The Creevey Papers
Lord Lauderdale to Thomas Creevey, [February? 1819]
“London, no date [1819].
“. . . Lord
Lascelles’ son has married Harriet Wilson’s sister: Lord
Langford’s—an old wretch of the name of
Aylmer, and there are some people who express a dread
that young Whitbread will marry a woman
who lives with him. Lord Byron’s
poem,* which I brought to England,
is returned to Venice. Murray the
Bookseller is afraid of printing it. Rogers’s Poem, entitled ‘Human Life,’ is favorably talked of.

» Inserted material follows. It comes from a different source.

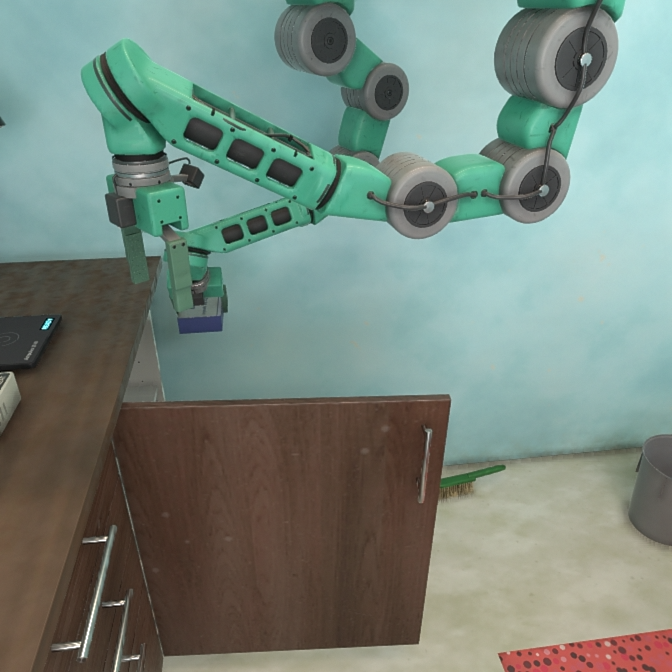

Poor man, he treats himself upon these occasions as a woman does: he has shut
himself up, and seems to think it necessary not to go out till his month is
up.”
Henry Lascelles, second earl of Harewood (1767-1841)

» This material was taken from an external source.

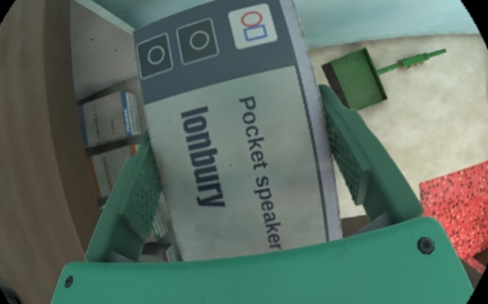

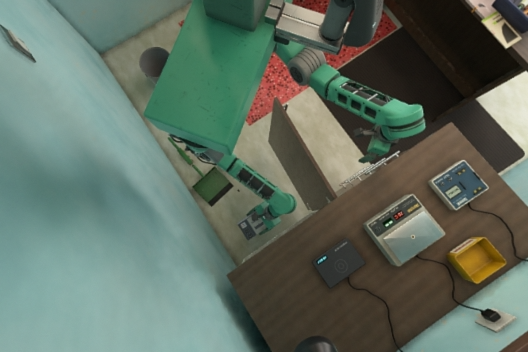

Son of the first earl (d. 1820); he was Lord-Lieutenant of the West Riding, Yorkshire,
and a Tory MP for Yorkshire (1796-1806), Westbury (1807-12), and Northallerton
(1818-20).
John Murray II (1778-1843)
The second John Murray began the
Quarterly Review in 1809 and
published works by Scott, Byron, Austen, Crabbe, and other literary notables.
Samuel Rogers (1763-1855)
English poet, banker, and aesthete, author of the ever-popular
Pleasures of Memory (1792),
Columbus (1810),
Jaqueline (1814), and
Italy (1822-28).
Samuel Charles Whitbread (1796-1879)
Of Southill Park, Bedfordshire, the son of the politician (d. 1815); he was a Whig MP for
Middlesex (1820-30), justice of the peace and F.R.S.
Harriette Wilson [née Dubouchet] (1786-1845)

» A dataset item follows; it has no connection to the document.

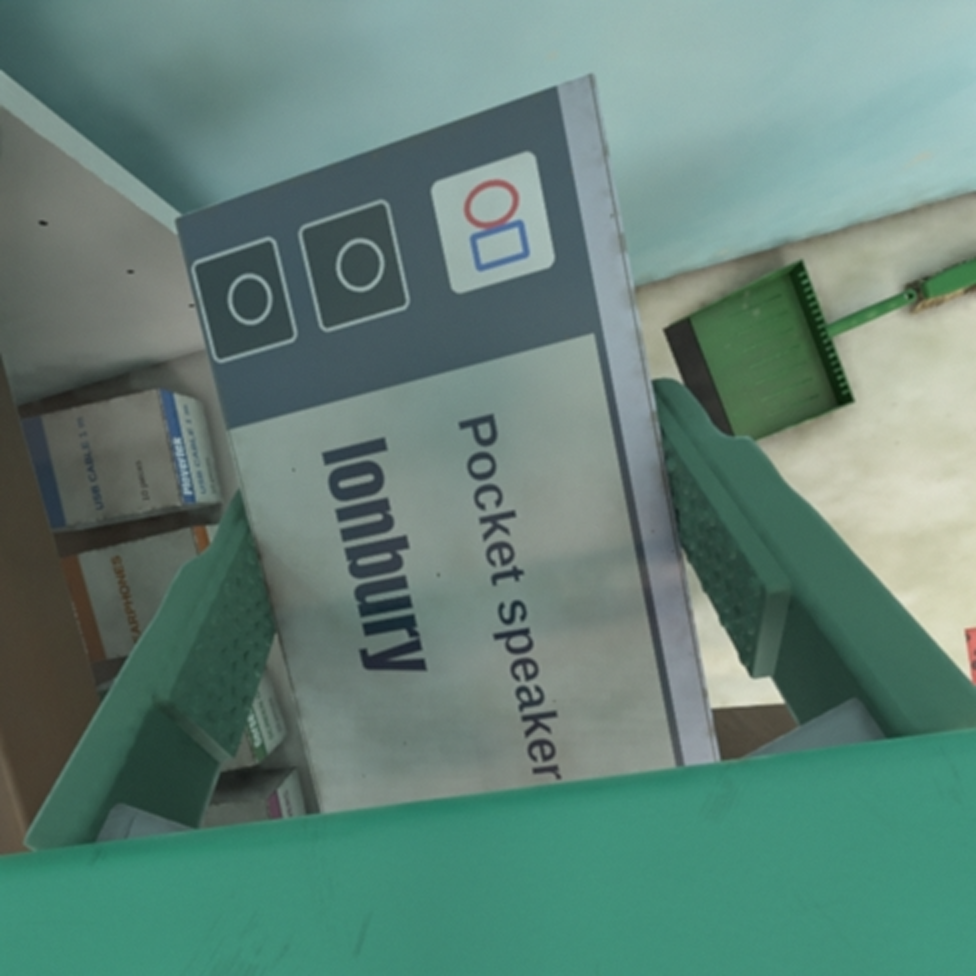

English courtesan given to blackmailing her admirers; she was author of
Memoirs of Harriette Wilson, written by Herself, 4 vols (1825).
George Gordon Byron, sixth Baron Byron (1788-1824)
Don Juan. (London: 1819-1824). A burlesque poem in ottava rima published in installments: Cantos I and II published in
1819, III, IV and V in 1821, VI, VII, and VIII in 1823, IX, X, and XI in 1823, XII, XIII,
and XIV in 1823, and XV and XVI in 1824.